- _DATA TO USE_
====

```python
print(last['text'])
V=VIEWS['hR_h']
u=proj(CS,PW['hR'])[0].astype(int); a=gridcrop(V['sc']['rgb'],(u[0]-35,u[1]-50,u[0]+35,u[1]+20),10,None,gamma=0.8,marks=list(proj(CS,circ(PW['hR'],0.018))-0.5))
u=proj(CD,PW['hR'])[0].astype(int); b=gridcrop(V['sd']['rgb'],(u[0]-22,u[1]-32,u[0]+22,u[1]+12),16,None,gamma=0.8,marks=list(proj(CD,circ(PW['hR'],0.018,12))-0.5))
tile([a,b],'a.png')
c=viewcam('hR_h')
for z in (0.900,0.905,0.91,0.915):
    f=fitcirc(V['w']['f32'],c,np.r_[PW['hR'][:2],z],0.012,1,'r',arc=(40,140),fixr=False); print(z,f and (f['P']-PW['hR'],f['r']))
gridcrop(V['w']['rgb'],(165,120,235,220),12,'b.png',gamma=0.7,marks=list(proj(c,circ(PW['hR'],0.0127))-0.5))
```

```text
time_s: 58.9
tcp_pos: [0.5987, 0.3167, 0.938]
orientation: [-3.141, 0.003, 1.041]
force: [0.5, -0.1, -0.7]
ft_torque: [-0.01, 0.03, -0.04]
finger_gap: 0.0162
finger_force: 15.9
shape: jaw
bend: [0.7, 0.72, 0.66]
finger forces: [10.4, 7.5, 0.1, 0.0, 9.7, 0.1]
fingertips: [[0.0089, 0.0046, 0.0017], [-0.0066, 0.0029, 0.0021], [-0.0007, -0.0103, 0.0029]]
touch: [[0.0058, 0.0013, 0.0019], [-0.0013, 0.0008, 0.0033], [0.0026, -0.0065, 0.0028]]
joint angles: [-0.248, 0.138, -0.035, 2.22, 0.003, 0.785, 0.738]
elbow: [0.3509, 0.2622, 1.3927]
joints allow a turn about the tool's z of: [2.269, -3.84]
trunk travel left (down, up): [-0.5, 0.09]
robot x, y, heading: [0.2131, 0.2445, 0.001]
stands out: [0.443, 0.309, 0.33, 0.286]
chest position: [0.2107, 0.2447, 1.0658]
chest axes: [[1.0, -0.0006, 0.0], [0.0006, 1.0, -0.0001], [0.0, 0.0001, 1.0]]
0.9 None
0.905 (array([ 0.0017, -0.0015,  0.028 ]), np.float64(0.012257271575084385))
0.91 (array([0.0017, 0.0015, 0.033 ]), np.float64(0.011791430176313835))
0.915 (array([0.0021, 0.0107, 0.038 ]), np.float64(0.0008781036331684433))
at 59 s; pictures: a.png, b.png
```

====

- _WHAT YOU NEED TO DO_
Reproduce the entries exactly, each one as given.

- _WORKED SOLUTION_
```python
print(last['text'])
V=VIEWS['hR_h']
u=proj(CS,PW['hR'])[0].astype(int); a=gridcrop(V['sc']['rgb'],(u[0]-35,u[1]-50,u[0]+35,u[1]+20),10,None,gamma=0.8,marks=list(proj(CS,circ(PW['hR'],0.018))-0.5))
u=proj(CD,PW['hR'])[0].astype(int); b=gridcrop(V['sd']['rgb'],(u[0]-22,u[1]-32,u[0]+22,u[1]+12),16,None,gamma=0.8,marks=list(proj(CD,circ(PW['hR'],0.018,12))-0.5))
tile([a,b],'a.png')
c=viewcam('hR_h')
for z in (0.900,0.905,0.91,0.915):
    f=fitcirc(V['w']['f32'],c,np.r_[PW['hR'][:2],z],0.012,1,'r',arc=(40,140),fixr=False); print(z,f and (f['P']-PW['hR'],f['r']))
gridcrop(V['w']['rgb'],(165,120,235,220),12,'b.png',gamma=0.7,marks=list(proj(c,circ(PW['hR'],0.0127))-0.5))
```

```text
time_s: 58.9
tcp_pos: [0.5987, 0.3167, 0.938]
orientation: [-3.141, 0.003, 1.041]
force: [0.5, -0.1, -0.7]
ft_torque: [-0.01, 0.03, -0.04]
finger_gap: 0.0162
finger_force: 15.9
shape: jaw
bend: [0.7, 0.72, 0.66]
finger forces: [10.4, 7.5, 0.1, 0.0, 9.7, 0.1]
fingertips: [[0.0089, 0.0046, 0.0017], [-0.0066, 0.0029, 0.0021], [-0.0007, -0.0103, 0.0029]]
touch: [[0.0058, 0.0013, 0.0019], [-0.0013, 0.0008, 0.0033], [0.0026, -0.0065, 0.0028]]
joint angles: [-0.248, 0.138, -0.035, 2.22, 0.003, 0.785, 0.738]
elbow: [0.3509, 0.2622, 1.3927]
joints allow a turn about the tool's z of: [2.269, -3.84]
trunk travel left (down, up): [-0.5, 0.09]
robot x, y, heading: [0.2131, 0.2445, 0.001]
stands out: [0.443, 0.309, 0.33, 0.286]
chest position: [0.2107, 0.2447, 1.0658]
chest axes: [[1.0, -0.0006, 0.0], [0.0006, 1.0, -0.0001], [0.0, 0.0001, 1.0]]
0.9 None
0.905 (array([ 0.0017, -0.0015,  0.028 ]), np.float64(0.012257271575084385))
0.91 (array([0.0017, 0.0015, 0.033 ]), np.float64(0.011791430176313835))
0.915 (array([0.0021, 0.0107, 0.038 ]), np.float64(0.0008781036331684433))
at 59 s; pictures: a.png, b.png
```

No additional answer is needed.